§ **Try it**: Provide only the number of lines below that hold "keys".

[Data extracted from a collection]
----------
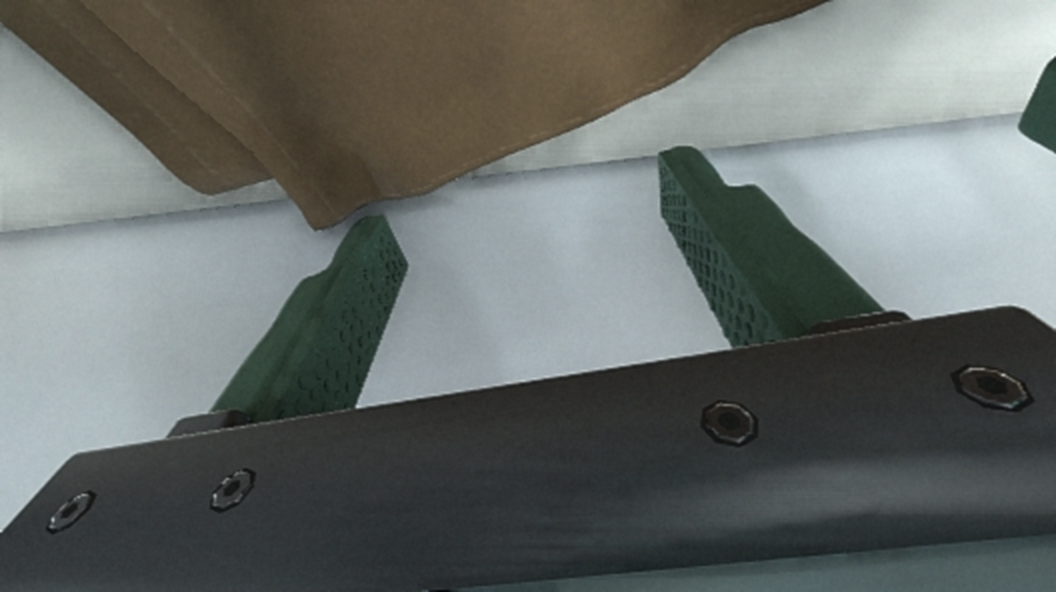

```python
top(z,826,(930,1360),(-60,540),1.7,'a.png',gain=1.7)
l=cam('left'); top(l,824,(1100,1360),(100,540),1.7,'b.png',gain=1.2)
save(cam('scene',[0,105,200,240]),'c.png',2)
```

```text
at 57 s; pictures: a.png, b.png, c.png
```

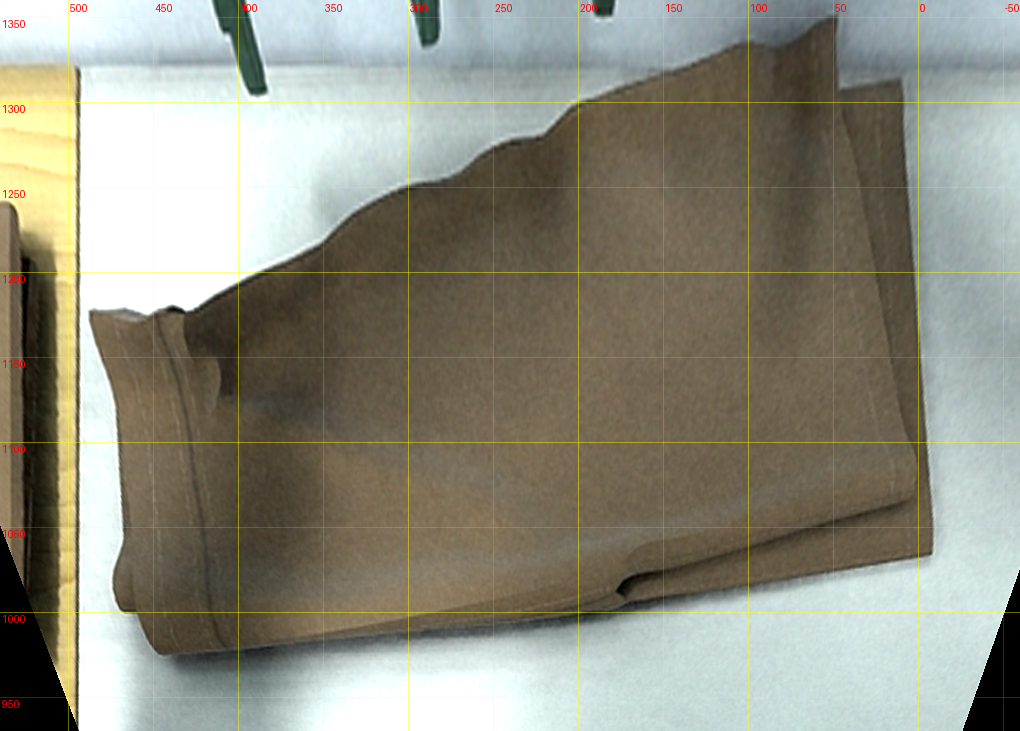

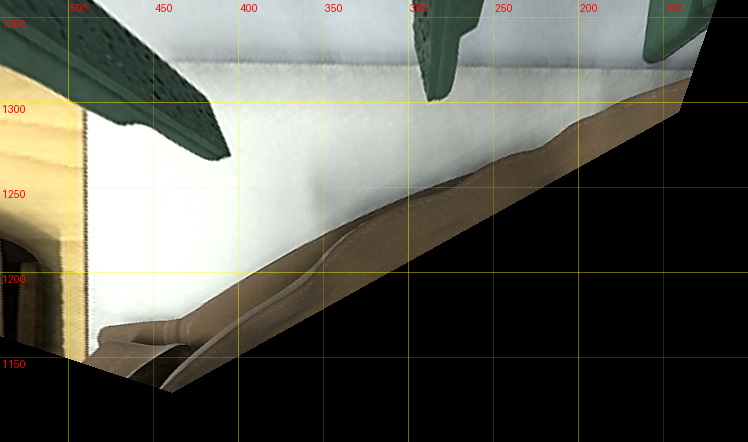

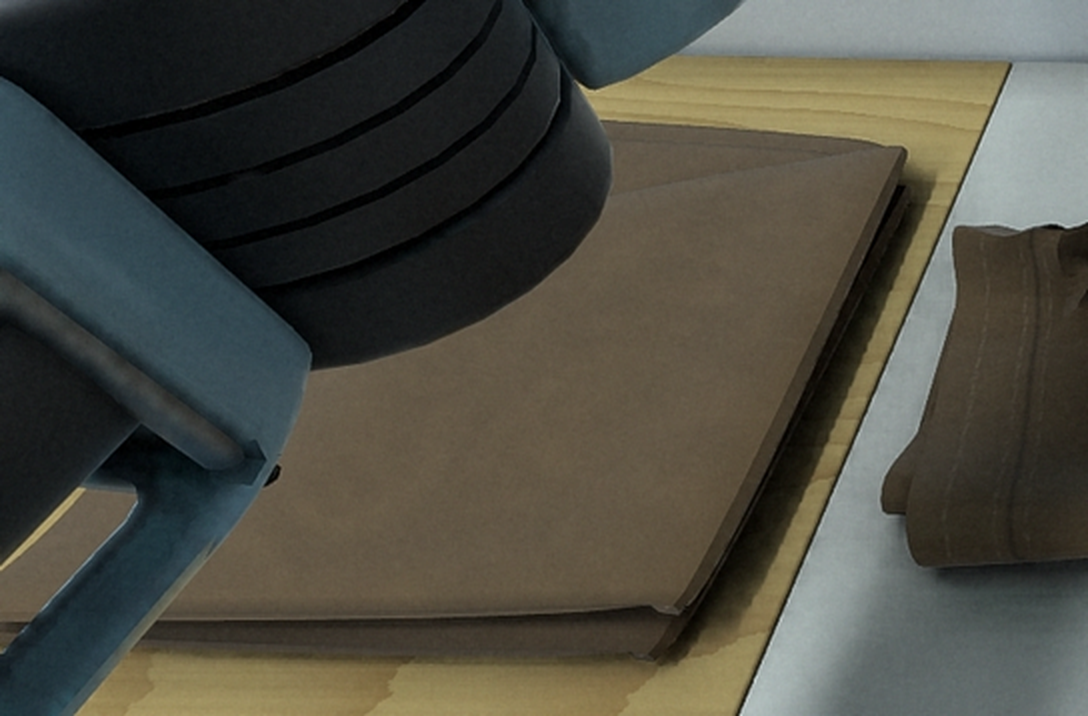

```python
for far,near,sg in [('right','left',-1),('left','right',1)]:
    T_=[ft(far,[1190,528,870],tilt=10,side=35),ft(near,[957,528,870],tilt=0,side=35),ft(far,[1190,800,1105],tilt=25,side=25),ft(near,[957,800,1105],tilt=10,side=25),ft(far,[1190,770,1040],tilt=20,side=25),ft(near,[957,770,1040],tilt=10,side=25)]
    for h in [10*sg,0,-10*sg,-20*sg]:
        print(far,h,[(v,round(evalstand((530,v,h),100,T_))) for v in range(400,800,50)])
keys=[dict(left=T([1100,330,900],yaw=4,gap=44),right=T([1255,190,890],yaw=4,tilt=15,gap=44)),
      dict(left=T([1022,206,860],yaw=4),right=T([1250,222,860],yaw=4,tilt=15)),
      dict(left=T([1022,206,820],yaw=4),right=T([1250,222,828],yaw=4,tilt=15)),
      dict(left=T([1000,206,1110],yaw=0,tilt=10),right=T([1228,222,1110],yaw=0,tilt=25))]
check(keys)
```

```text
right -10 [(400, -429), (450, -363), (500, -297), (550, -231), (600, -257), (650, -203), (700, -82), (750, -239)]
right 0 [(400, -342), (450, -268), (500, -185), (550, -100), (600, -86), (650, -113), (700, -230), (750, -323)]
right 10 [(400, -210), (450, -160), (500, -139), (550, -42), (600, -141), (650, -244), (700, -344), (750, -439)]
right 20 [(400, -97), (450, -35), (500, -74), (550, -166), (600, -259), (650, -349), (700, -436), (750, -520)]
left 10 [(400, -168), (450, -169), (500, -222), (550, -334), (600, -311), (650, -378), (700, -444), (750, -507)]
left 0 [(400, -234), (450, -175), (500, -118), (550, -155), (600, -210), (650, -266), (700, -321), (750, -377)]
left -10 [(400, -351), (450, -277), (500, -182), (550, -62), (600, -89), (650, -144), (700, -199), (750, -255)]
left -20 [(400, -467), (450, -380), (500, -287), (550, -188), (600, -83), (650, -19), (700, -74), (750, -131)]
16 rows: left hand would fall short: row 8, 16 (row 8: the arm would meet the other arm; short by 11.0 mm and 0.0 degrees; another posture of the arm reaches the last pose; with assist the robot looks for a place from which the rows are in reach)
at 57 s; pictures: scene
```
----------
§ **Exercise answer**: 2